Many of the recipes discussed on today's show were steeped in tradition, but mixed with a twist of ingenuity, such as Brosher's grandmother's recipe for green bean casserole, which counts cream of mushroom soup, Velveeta cheese, and toasted breadcrumbs as ingredients.

Smith also broke from the confines of the glutinous mish-mash known as stuffing, with a gluten-free grain salad as a healthier and fresher alternative.
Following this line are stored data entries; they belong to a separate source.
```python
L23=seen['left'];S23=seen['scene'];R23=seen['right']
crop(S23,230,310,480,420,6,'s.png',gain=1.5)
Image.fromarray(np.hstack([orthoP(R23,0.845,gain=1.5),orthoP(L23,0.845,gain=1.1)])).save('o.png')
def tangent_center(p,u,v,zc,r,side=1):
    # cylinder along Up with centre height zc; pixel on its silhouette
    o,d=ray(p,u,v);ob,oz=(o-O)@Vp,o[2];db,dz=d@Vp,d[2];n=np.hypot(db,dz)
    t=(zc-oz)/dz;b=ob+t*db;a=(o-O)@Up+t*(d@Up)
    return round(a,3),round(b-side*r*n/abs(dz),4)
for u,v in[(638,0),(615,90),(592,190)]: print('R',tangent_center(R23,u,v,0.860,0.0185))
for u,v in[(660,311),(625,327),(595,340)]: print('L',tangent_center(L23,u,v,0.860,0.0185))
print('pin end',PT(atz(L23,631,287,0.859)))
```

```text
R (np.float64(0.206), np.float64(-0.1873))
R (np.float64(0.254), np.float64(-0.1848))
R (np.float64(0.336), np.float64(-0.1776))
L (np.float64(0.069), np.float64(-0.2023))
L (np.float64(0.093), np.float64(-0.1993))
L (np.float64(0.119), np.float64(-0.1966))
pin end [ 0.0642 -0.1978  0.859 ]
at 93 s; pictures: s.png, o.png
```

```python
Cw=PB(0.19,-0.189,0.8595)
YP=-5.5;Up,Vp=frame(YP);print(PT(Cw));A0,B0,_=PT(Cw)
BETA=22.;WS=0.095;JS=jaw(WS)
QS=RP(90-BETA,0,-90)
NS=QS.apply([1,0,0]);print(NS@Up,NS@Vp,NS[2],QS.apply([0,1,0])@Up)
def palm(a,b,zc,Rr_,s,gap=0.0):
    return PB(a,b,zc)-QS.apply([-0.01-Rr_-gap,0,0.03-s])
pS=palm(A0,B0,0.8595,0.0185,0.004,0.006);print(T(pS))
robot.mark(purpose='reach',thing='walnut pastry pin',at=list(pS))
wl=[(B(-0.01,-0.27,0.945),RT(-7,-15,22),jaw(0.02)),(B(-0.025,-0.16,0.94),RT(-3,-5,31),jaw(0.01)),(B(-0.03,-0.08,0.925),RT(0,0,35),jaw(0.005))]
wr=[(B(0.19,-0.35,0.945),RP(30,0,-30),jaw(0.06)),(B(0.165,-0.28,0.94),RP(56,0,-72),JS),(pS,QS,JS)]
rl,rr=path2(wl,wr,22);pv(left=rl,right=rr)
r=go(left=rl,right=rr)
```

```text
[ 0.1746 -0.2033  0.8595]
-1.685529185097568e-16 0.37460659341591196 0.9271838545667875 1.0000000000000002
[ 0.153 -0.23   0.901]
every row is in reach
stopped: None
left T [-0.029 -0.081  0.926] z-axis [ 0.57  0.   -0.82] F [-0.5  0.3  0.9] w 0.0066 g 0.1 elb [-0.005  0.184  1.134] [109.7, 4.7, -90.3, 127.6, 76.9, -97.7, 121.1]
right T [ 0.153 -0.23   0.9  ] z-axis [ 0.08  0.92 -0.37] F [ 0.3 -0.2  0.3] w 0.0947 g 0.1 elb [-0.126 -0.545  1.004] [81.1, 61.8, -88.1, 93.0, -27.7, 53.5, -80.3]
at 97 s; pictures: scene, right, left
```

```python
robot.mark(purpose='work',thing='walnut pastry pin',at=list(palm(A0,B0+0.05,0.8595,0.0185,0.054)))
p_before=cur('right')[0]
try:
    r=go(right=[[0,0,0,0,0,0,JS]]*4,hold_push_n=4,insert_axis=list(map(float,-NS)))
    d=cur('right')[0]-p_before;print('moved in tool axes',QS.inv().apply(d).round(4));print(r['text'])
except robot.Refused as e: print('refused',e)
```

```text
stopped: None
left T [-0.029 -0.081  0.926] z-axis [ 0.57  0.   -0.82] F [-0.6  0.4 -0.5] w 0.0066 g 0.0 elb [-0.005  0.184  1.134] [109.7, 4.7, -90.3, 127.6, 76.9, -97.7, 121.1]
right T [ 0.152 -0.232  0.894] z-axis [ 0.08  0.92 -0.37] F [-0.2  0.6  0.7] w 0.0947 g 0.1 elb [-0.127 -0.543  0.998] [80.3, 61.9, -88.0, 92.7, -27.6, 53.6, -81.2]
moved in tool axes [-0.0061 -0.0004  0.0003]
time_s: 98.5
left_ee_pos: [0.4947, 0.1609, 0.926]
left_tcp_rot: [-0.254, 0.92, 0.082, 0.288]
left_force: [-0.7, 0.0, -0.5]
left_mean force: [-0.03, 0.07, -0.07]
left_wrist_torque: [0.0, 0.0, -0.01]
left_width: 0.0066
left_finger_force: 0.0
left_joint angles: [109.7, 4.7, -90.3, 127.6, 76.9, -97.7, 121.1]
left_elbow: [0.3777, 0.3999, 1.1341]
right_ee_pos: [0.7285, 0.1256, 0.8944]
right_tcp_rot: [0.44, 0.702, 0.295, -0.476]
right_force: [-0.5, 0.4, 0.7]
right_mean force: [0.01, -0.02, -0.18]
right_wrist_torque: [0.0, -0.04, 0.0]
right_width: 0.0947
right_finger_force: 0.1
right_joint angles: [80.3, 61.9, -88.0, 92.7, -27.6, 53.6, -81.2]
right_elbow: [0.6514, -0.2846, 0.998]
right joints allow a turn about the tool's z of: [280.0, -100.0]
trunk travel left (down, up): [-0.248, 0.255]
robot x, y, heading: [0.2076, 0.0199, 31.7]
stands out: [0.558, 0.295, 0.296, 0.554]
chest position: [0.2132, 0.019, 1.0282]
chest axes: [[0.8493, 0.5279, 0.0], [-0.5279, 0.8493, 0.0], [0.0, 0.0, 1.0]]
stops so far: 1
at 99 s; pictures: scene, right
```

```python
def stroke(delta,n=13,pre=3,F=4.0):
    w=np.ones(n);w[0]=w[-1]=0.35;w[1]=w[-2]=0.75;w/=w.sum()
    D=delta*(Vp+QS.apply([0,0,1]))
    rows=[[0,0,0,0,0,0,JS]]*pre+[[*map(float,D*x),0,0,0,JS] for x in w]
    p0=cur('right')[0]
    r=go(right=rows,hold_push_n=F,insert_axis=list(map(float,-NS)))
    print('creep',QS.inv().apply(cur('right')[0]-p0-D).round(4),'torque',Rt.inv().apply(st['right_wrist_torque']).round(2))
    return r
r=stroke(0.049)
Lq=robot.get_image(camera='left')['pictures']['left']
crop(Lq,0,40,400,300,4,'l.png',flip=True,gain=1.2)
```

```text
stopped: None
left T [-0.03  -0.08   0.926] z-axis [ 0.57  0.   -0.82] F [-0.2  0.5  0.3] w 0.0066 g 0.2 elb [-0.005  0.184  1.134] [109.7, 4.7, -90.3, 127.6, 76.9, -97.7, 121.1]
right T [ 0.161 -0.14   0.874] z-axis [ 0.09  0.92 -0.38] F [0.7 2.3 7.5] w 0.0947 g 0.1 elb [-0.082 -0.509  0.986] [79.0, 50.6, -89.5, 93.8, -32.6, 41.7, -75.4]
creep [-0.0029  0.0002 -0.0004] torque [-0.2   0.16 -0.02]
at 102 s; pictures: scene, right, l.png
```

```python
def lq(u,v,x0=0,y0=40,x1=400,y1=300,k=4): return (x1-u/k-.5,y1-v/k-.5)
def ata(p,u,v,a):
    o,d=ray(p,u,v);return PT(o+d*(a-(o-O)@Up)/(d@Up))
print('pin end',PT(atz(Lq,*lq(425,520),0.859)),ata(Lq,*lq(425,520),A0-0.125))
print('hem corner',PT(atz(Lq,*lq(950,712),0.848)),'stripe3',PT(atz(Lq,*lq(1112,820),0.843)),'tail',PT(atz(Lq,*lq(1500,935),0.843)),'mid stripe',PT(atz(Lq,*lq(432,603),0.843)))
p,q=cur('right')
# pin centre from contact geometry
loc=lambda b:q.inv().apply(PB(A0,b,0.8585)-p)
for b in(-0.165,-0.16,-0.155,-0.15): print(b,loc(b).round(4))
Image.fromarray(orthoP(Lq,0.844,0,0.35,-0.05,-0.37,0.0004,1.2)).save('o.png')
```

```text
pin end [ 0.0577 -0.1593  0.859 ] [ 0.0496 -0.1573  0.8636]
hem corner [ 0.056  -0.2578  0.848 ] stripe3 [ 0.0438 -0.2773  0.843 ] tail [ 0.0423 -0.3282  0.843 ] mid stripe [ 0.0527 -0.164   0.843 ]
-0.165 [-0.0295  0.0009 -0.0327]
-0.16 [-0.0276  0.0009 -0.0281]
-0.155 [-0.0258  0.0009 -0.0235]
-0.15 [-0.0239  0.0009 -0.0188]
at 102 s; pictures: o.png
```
With brown rice, persimmons, goat gouda and an onion jam, the salad offers a diverse flavor and texture experience, while still providing the comforts of a festive starchy side dish.

The guests were kind enough to share two recipes of their own, and check out Kelsey Smith and Barbara Brosher's blogs for more recipes to add to your cookbook.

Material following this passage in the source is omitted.